Given that 2012, the number of cases of leprosy in Morocco has declined by more than 16 per cent per year. That change can be attributed to the implementation, from this year, of single dose rifampicin as a preventive to spread leprosy through families, researchers report in PLOS Neglected Tropical Diseases this week.
Leprosy is a chronic infectious disease, influencing mainly the skin and peripheral nerves, which can lead to severe impairment. Since antibacterial multidrug treatment against leprosy was launched in 1981, the amount of instances of leprosy worldwide has plummeted. To fully disrupt transmission in countries such as Morocco, however, additional control efforts are needed. This year, Morocco introduced a program to manage Single Dosage Rifampicin Chemoprophylaxis (SDRC) to stop the spread of leprosy between household connections.

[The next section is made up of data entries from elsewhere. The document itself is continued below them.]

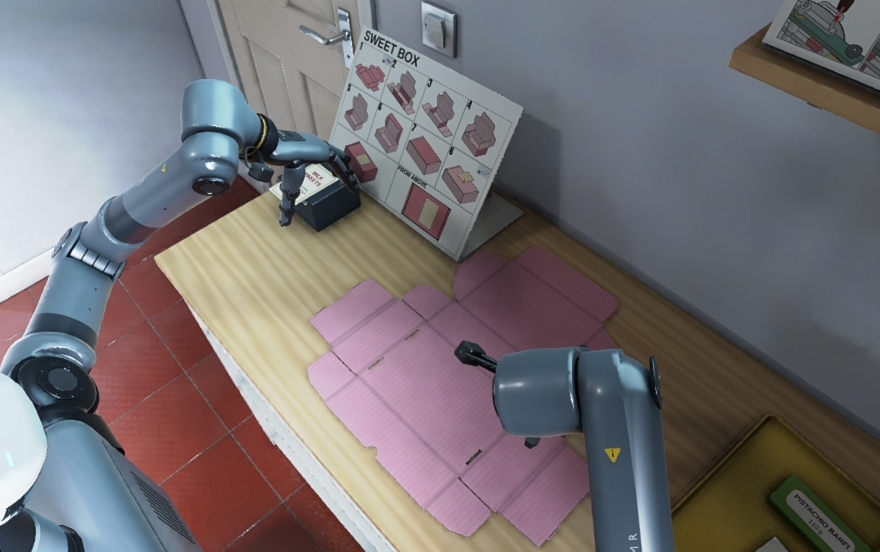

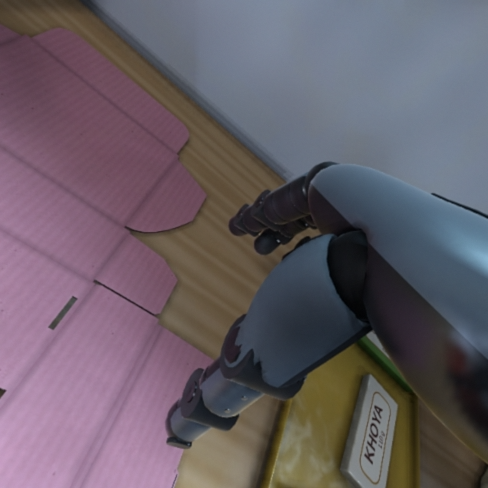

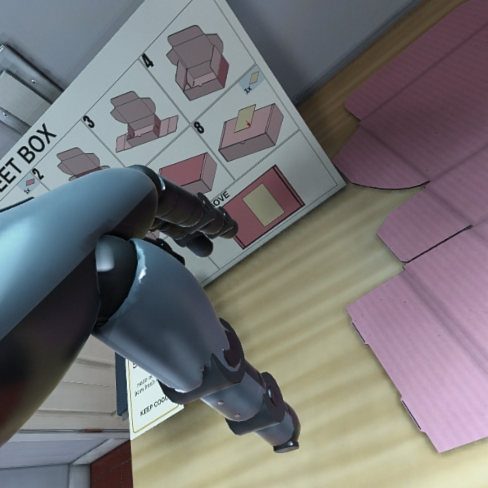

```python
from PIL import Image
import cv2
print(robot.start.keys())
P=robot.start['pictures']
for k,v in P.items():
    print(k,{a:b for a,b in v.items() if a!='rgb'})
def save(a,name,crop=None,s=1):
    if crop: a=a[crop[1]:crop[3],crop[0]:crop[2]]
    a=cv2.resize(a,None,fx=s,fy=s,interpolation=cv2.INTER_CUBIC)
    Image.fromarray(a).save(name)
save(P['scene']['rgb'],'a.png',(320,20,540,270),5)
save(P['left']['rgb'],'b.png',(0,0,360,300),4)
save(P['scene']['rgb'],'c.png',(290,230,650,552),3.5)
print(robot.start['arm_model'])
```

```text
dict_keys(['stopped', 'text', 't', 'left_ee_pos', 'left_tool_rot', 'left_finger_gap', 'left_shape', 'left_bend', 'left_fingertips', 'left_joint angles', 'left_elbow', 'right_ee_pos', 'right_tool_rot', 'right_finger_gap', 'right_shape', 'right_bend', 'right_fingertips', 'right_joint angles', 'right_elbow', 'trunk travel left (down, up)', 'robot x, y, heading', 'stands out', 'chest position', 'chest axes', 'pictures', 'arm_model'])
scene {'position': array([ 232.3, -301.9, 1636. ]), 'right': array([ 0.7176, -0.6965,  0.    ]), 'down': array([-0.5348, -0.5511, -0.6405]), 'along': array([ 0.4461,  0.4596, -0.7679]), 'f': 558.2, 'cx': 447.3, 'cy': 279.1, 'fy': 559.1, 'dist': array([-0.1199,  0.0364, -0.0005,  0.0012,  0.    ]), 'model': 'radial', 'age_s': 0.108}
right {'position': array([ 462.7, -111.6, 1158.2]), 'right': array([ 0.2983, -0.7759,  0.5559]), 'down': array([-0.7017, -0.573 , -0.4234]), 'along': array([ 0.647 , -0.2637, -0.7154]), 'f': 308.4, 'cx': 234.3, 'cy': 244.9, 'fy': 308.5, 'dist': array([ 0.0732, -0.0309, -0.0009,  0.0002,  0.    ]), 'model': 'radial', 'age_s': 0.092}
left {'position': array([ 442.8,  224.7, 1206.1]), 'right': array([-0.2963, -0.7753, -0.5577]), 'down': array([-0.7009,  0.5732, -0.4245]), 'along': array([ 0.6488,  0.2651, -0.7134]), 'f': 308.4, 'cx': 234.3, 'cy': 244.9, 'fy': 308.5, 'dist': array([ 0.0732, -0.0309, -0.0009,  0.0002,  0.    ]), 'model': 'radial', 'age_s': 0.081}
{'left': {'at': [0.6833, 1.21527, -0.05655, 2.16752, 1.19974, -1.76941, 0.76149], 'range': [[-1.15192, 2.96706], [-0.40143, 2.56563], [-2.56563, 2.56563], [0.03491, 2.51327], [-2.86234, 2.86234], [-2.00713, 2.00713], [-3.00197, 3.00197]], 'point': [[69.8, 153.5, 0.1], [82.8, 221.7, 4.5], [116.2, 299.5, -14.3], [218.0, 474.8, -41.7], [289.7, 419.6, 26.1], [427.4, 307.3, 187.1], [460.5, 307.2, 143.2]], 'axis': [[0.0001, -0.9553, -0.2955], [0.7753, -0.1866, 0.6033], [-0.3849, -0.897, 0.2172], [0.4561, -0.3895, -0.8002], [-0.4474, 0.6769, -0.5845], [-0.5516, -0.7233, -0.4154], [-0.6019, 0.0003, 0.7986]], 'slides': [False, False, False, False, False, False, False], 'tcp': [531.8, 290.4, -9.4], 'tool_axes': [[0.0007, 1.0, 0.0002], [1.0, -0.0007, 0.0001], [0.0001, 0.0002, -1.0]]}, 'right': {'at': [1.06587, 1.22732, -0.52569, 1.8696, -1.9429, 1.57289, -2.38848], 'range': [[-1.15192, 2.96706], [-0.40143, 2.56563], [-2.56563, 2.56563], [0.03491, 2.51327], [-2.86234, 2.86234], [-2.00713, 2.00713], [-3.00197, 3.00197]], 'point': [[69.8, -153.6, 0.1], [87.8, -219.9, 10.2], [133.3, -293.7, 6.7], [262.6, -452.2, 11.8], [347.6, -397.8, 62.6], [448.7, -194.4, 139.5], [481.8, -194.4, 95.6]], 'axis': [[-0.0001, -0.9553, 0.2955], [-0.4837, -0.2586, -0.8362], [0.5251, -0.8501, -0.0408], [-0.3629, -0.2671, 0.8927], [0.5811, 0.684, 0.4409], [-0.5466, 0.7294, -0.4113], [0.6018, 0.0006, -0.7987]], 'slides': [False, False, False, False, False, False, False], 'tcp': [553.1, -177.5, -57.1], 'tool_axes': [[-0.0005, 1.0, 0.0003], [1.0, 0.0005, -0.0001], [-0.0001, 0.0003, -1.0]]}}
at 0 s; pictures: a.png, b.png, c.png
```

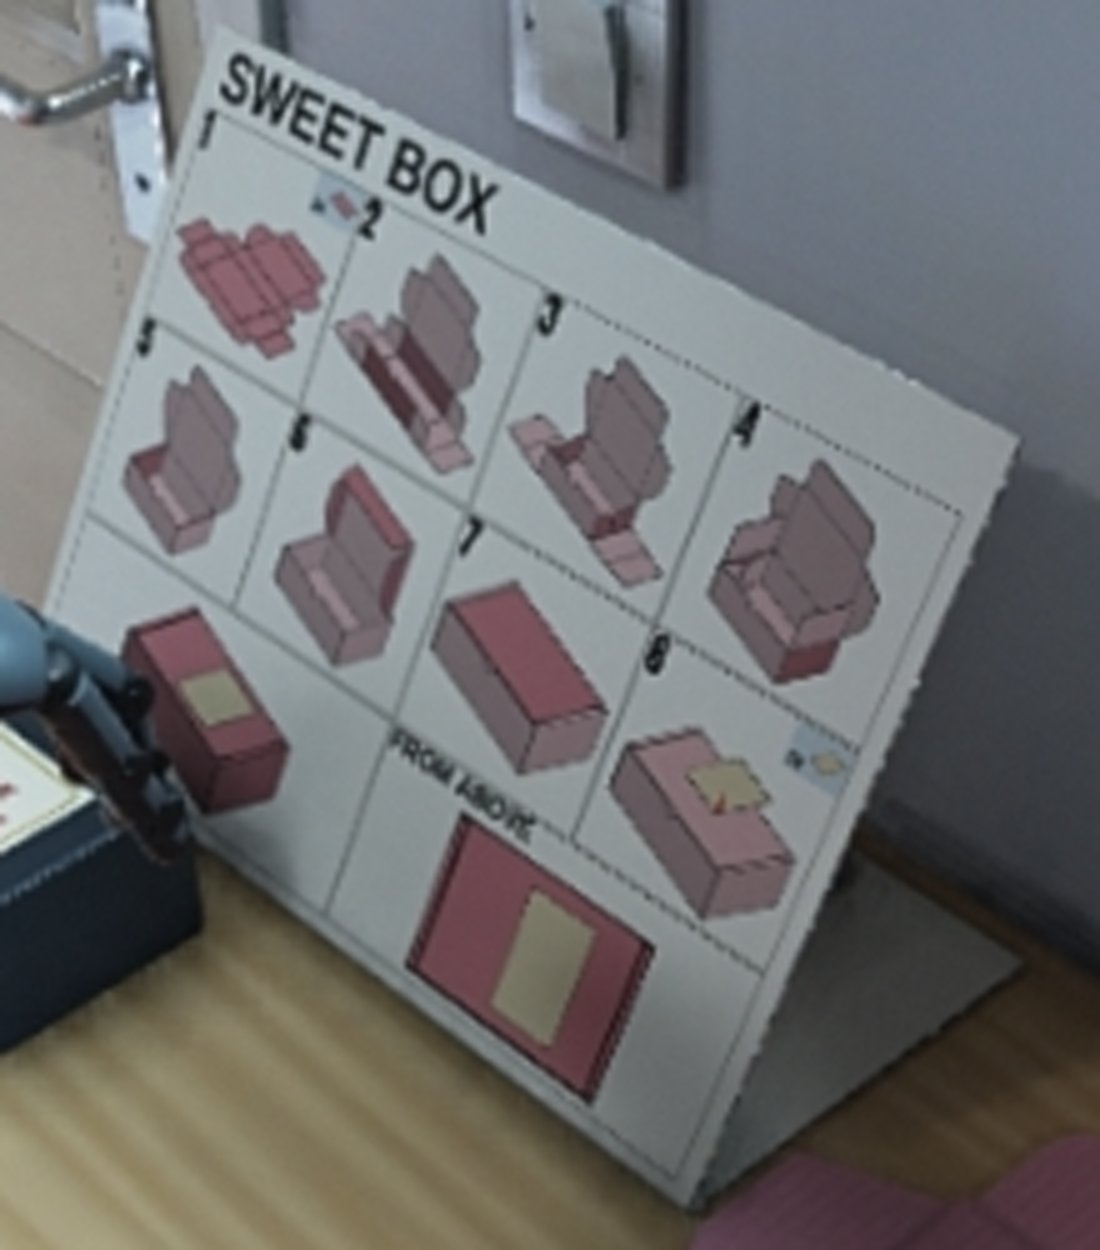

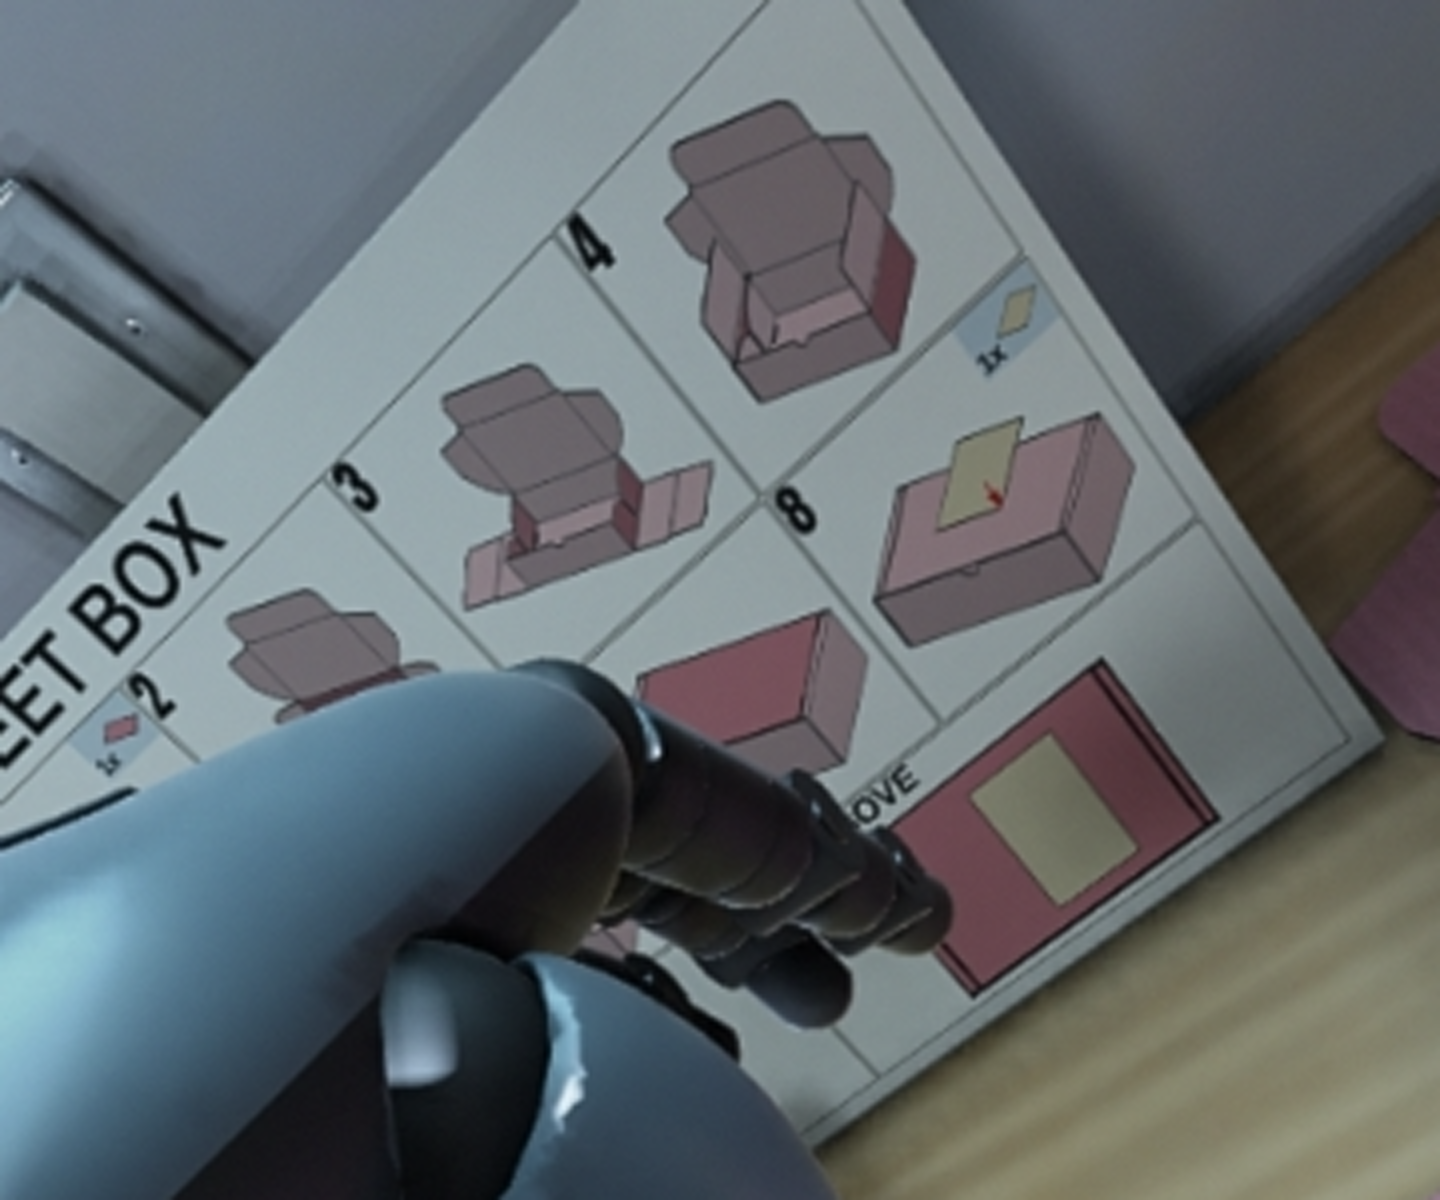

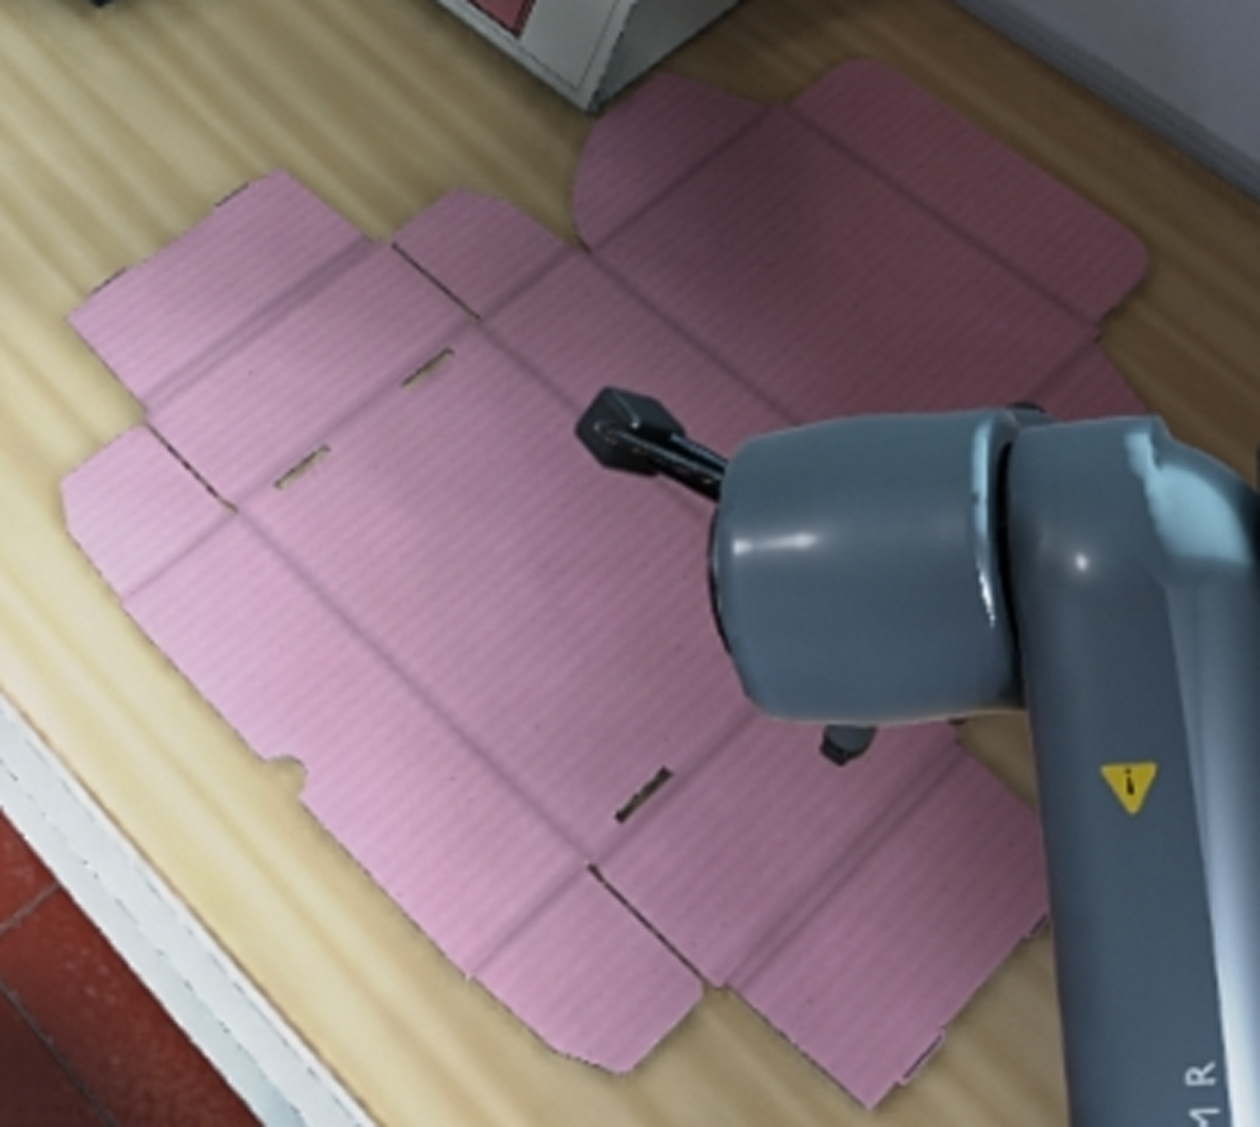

In the new work, Ibtissam Khoudri of Morocco’s Ministry of Health and colleagues analyzed the leprosy cases detected in The other agents every year between 2000 and 2017. Data on leprosy patients — including age, gender, origin, region, and grade of disability — was included.
Between 2000 and 2012, the annual percent change of leprosy cases was -4. 68% per year. However, after the implementation of SDRC, between 2012 and 2017, the annual percent change was -16. 83% per year. In particular, the number of cases decreased more quickly after 2012 in men, children, ten specific regions, and in both urban and rural areas. During the last five years, an average of just 26 new cases per year were detected.
“This time series can be of interest for the medical community as the authors analyze the trends in leprosy in the last 17 years and try to generate a hypothesis about any relationship with chemoprophylaxis implementation, ” the researchers say.